Further, when the processing tank is lowered, the holes can be opened to allow the processing liquid to flow into the processing tank, and there is an effect that these two operations can be realized with a simple configuration.

[Brief description of drawings]

FIG. 1 is a side view of an electric discharge machine showing an embodiment of the present invention.

FIG. 2 is an enlarged view showing a side wall structure of a processing tank in the same apparatus.

FIG. 3 is a cross-sectional view showing a main part of the processing tank.

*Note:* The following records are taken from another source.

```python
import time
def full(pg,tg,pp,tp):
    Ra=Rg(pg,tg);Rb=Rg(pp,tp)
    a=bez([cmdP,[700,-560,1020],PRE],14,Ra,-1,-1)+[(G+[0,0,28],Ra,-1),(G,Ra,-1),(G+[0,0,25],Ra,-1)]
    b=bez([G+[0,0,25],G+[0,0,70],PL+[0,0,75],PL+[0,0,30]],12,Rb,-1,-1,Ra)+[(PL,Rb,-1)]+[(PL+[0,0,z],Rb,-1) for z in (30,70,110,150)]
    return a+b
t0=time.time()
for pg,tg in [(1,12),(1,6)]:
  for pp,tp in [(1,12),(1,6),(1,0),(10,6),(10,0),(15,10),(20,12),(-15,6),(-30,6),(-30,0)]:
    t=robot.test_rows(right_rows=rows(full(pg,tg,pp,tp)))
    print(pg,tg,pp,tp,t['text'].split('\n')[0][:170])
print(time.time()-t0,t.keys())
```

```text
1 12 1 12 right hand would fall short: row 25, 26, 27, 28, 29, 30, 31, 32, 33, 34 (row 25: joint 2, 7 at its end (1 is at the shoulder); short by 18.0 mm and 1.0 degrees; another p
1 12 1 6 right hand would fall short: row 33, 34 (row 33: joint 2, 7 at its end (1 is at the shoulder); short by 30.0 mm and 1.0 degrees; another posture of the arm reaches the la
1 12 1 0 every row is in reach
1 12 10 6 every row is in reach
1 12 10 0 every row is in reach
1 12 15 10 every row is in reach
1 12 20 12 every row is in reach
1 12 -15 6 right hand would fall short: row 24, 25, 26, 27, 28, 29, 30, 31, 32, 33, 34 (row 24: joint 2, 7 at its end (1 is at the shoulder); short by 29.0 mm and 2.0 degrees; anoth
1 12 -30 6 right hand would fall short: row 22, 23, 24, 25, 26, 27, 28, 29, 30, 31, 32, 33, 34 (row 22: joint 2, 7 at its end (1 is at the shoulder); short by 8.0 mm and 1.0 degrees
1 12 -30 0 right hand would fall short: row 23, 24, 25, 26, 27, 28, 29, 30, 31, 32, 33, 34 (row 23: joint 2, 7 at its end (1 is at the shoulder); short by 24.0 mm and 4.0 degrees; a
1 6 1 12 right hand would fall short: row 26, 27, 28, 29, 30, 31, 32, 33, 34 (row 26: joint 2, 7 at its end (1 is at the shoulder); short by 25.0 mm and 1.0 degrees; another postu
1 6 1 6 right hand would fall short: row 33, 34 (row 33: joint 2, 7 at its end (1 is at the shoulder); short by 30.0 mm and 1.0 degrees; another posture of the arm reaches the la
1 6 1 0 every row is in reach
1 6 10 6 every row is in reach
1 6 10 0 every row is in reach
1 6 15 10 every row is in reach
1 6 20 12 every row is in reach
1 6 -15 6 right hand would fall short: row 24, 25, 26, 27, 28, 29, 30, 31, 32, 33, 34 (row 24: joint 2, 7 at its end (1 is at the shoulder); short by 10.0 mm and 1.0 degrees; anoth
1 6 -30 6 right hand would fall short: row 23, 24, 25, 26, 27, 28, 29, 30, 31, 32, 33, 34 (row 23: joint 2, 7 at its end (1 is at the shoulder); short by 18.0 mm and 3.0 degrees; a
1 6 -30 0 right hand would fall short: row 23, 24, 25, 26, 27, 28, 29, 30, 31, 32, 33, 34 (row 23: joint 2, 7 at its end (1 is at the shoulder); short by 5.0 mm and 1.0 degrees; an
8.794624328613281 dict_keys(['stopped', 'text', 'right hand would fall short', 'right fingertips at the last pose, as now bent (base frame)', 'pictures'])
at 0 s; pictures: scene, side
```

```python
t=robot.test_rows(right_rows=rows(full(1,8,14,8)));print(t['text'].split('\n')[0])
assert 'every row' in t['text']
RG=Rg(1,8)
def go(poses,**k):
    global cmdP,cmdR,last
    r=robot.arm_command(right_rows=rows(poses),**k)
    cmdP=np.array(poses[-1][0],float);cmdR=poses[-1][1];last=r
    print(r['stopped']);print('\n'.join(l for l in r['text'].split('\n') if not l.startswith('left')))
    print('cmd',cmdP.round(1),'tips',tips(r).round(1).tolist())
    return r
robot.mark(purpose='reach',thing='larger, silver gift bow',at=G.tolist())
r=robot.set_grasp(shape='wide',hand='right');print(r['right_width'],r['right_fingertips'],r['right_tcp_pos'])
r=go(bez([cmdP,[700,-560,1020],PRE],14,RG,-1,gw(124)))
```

FIG. 4 is a side view showing a conventional electric discharge machine.

[Explanation of symbols]

1 ... Machining liquid in bed, 2 ... Bed, 3 ... workpiece, 4 ... Table, 5 ... Gedai, 6 ... Machining fluid in machining tank, 7 ... Machining tank, 7c ... , 7d ... hole, 8
..Driving device, 9 ... Machining liquid supply device, 10 ...
11 ... Electrode, 13 ... Elastic plate, 14 ... Wiper

Claims (2)

(57) [Claims] 1. A processing liquid is stored in a bed, a table is provided above the processing liquid, and a workpiece is placed on the bed, and a processing tank surrounding the table is arranged in the bed so that the processing liquid can be moved up and down. In an electric discharge machining device that discharges a workpiece and an electrode into a machining fluid in a machining tank and performs electric discharge machining in the machining tank, a hole through which the machining fluid passes is formed on the bottom surface of the machining tank, and the hole is machined. An electric discharge machine equipped with a valve that allows machining fluid to pass only from the outside to the inside of the tank. 2. The electric discharge machining apparatus according to claim 1, wherein the valve comprises an elastic plate having one end fixed to the machining tank.